On Friday, January 30, 2026, the lecture "Introduction to Programming for Technical Mathematics" was abruptly transformed into a digital arena. For the first time ever, the stage was set for a live coding battle: the EPROG Masters 2026.
The mission? A three-hour code sprint to build a bot capable of mastering the cult classic "2048." The constraints were gloriously analog: while the EPROG lecture notes were permitted as the "Holy Grail" of wisdom, the internet—and thus the lifeline of Stack Overflow or ChatGPT—was strictly forbidden. This was pure, unadulterated hand-coding.
The Leaderboard:
- 1st Place:Matthias Oberreiter and Emanuel Perneker dominated the competition with a sophisticated Min-Max-inspired algorithm.

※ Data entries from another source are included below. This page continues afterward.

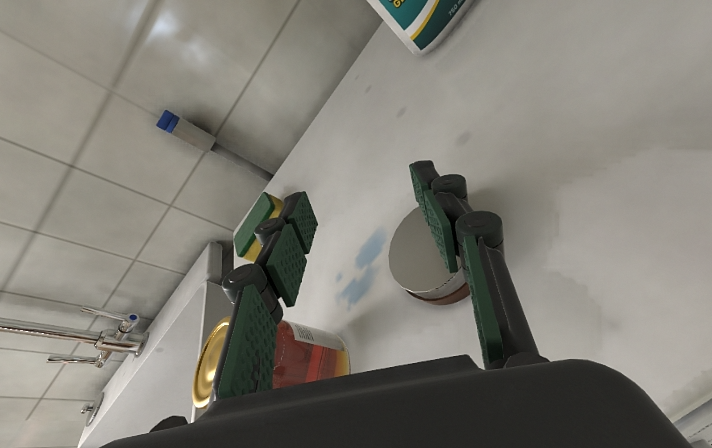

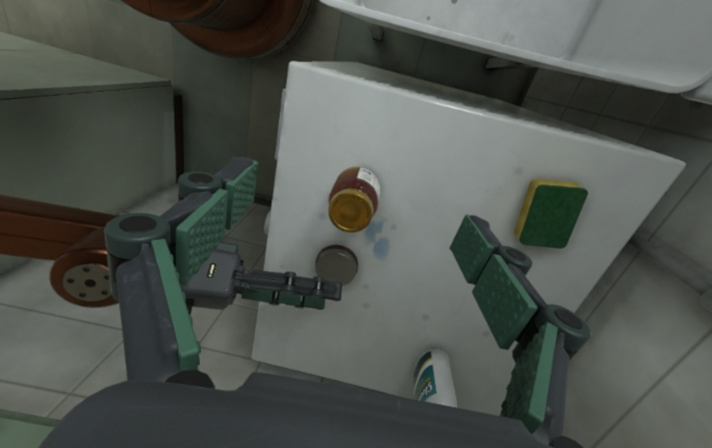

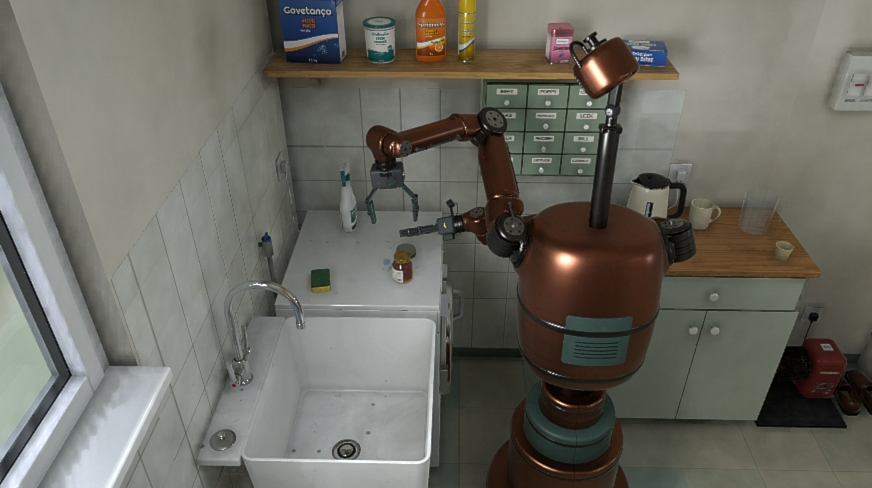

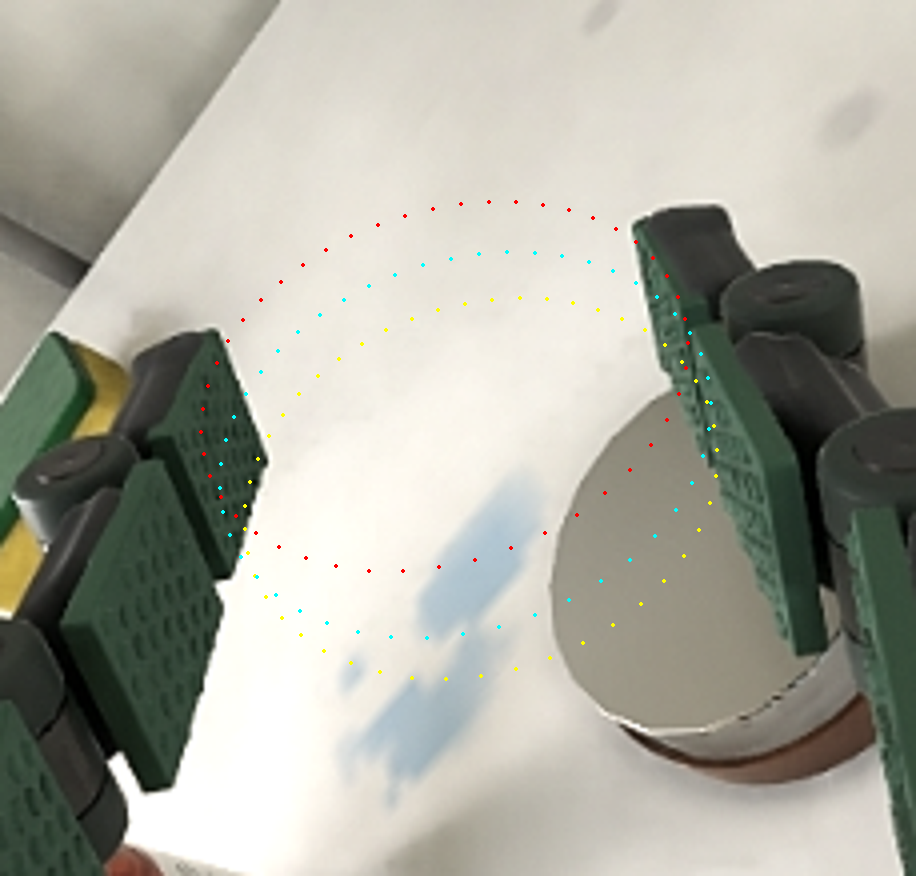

- 2nd Place:Veronika Hryhorieva and Oleksii Tielnov took the prize for perhaps the most creative approach, utilizing the famous Collatz sequence for their bot.
- 3rd Place: Bronze went to Mark Michael Drecker and Nicolas Recht.
The Institute for Analysis and Scientific Computing and the sponsor Twentyone Solutions GmbH (CEO David Saal) tip their virtual hats to such algorithmic elegance under pressure. Sincere congratulations to all!